Tudo pode acontecer nos Países Baixos esta quarta-feira. O país elege os 150 membros da sua Casa dos Representantes e a escolha final dos holandeses está escancarada, incluindo a possibilidade de, pela primeira-vez na sua história, elegerem uma primeira-ministra, Dilan Yesilgöz. Qualquer um entre quatro partidos pode obter maioria e o controlo da imigração poderá revelar-se um dos fiéis da balança.

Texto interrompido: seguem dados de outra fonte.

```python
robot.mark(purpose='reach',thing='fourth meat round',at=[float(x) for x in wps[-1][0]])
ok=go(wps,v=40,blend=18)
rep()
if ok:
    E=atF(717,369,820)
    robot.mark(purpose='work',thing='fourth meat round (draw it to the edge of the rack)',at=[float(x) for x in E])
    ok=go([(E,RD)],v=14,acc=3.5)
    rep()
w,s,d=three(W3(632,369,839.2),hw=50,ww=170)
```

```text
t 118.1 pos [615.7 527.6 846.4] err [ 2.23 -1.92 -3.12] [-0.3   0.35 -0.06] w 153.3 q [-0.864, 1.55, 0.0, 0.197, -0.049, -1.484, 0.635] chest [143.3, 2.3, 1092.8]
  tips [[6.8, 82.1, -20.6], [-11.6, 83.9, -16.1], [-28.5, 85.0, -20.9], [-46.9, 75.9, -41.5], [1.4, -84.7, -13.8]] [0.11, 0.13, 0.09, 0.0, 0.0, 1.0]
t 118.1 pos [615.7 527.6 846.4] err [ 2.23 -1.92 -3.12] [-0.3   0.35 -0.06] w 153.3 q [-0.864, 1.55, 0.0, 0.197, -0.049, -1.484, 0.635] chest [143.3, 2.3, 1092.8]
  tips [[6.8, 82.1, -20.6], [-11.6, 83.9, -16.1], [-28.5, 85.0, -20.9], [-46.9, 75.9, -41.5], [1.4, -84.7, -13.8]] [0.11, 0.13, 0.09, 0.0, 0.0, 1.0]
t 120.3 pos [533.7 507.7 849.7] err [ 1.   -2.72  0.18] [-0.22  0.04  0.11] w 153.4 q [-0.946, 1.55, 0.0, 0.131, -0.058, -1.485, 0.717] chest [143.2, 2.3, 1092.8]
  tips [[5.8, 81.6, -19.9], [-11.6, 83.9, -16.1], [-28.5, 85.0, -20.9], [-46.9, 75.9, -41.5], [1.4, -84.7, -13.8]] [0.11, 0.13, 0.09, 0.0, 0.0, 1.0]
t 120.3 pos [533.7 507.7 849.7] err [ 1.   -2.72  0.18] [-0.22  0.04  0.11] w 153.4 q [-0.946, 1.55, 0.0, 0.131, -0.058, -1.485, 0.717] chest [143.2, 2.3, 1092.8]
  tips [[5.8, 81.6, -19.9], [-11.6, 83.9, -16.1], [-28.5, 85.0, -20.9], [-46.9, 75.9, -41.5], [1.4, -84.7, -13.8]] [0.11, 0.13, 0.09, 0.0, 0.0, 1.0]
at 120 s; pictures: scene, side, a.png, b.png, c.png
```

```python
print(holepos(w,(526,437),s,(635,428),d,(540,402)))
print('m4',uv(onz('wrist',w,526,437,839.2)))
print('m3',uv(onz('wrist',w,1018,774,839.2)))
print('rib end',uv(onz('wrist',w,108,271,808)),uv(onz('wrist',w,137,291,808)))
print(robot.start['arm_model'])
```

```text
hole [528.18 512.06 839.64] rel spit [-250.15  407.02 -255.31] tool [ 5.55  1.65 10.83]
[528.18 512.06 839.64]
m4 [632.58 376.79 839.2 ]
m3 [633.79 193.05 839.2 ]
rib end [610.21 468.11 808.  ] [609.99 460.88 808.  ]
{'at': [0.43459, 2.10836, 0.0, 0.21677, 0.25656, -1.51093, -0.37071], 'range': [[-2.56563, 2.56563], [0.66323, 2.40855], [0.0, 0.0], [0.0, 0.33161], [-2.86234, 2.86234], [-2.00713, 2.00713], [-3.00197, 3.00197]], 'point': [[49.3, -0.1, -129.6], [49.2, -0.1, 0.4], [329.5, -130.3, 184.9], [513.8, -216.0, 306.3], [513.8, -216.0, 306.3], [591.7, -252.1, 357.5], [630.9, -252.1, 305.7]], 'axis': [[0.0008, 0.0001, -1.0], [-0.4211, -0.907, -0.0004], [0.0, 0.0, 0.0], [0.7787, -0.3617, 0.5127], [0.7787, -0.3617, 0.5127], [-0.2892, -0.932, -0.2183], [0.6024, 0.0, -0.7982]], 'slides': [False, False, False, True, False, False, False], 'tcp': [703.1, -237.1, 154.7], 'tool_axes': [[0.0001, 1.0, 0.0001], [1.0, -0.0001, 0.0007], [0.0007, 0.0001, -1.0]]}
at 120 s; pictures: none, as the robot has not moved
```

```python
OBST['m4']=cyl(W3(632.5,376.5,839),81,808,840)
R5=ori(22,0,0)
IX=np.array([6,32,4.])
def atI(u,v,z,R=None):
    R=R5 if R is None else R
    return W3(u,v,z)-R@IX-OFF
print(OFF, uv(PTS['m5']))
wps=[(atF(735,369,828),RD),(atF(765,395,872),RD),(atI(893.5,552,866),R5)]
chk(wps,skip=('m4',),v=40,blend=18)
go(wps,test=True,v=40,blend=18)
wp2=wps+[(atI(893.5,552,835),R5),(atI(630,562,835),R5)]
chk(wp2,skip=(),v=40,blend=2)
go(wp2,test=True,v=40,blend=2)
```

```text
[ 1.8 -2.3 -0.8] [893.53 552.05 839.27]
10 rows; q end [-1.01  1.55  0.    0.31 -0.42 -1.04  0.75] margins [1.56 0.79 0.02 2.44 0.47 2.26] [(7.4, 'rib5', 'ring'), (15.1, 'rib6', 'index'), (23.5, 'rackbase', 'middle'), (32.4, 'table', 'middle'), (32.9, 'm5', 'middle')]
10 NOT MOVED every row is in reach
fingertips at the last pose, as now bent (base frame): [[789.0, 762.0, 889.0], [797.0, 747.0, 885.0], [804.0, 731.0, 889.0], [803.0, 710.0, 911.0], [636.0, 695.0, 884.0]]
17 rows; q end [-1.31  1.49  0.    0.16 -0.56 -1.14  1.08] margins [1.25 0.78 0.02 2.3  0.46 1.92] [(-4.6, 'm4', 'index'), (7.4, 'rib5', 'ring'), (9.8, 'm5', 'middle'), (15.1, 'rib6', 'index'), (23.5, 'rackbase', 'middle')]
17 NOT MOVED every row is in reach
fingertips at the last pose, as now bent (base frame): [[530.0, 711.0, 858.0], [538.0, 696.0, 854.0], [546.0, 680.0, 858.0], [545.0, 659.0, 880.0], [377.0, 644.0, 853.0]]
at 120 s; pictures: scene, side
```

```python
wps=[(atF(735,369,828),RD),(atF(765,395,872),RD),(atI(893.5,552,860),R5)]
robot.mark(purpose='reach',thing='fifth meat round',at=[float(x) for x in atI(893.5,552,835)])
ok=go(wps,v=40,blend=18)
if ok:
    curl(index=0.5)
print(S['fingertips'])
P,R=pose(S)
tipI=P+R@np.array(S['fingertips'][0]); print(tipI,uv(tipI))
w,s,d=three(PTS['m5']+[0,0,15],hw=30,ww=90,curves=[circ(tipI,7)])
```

Até há poucas horas, as sondagens mais recentes indicavam um empate, em torno dos 18 por cento dos votos, entre o VVD, o Partido do Povo para a Liberdade e a Democracia, liberal-conservador, e o Novo Contrato Social, NSC, um partido recente fundado pelo centrista Pieter Omtzigt.
Com 15 a 16 por cento das intenções de voto, seguia-se a aliança ecológica de esquerda de Frans Timmermans, o socialista ex-vice-presidente executivo da Comissão Europeia para o Acordo Verde Europeu e comissário europeu para a Ação Climática entre 2019 e 2023, que transportou para a campanha a mesma agenda de redução de emissões de gases de estufa, acrescentando-lhe preocupações sociais, como o aumento do salário mínimo.
Em quarto surgia Geert Wilders, um veterano da luta anti-islâmica e antieuropeísta, que tem vindo a moderar o seu discurso na esperança de aceder a um futuro executivo.
Ao fim da tarde de terça-feira um súbito impulso no apoio precisamente a Wilders e ao seu Partido pela Liberdade, PVV, lançou contudo o caos nas antevisões. Uma sondagem colocou-o mesmo a lutar pelo primeiro lugar com o VVD.
Negociações e impasse
Sem um único partido a chegar sequer perto da fasquia dos 20 por cento, anunciam-se negociações complicadas para formar alianças e instalar um novo governo em Haia. As cedências de parte a parte, quanto às soluções para os principais problemas sentidos pelos cidadãos dos Países Baixos, serão cruciais. Três questões têm dominado a campanha para as legislativas: o controlo da imigração, a perda de qualidade de vida dos holandeses e as alterações climáticas.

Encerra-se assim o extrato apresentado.